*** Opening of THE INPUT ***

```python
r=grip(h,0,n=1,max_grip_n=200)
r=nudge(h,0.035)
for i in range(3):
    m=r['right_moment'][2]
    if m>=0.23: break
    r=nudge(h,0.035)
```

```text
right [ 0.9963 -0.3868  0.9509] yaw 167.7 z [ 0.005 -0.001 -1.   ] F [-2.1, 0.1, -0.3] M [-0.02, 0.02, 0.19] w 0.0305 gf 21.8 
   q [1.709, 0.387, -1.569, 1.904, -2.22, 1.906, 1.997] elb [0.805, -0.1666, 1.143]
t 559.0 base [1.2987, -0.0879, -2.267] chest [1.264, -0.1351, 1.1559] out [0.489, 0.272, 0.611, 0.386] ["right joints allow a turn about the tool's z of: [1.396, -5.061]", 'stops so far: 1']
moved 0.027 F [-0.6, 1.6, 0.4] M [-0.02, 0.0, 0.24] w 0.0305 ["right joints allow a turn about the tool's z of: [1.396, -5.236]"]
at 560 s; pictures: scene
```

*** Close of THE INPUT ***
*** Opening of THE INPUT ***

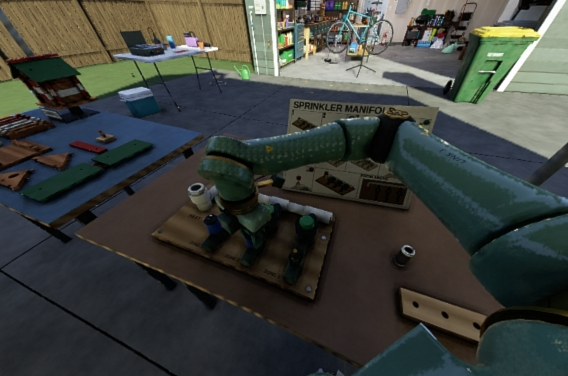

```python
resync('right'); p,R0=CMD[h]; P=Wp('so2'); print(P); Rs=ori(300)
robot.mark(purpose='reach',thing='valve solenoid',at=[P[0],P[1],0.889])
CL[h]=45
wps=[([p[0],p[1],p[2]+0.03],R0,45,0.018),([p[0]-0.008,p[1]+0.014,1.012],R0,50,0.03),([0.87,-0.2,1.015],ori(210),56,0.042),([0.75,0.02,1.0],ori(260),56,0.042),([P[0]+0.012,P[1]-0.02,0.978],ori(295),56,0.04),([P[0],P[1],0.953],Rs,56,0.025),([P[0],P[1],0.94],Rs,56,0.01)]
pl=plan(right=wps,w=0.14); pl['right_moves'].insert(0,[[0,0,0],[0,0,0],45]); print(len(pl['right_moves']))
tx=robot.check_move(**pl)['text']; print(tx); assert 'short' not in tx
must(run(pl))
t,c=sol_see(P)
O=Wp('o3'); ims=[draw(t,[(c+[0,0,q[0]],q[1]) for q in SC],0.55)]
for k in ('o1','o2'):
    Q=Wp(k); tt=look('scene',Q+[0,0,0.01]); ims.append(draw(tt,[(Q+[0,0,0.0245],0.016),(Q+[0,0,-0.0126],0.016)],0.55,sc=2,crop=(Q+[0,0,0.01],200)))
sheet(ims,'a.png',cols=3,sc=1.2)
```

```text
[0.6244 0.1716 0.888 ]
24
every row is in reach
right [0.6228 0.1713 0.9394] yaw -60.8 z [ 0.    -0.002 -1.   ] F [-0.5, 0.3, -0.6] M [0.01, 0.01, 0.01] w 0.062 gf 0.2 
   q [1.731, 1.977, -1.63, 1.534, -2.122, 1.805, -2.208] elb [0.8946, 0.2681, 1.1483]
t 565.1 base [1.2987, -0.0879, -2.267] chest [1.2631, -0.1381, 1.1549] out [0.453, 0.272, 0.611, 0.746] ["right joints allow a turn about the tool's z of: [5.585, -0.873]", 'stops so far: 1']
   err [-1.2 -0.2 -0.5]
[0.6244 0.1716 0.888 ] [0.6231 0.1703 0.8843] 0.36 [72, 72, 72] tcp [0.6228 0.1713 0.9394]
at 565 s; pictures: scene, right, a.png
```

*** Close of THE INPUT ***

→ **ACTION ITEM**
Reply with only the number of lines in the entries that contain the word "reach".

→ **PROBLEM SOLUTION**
2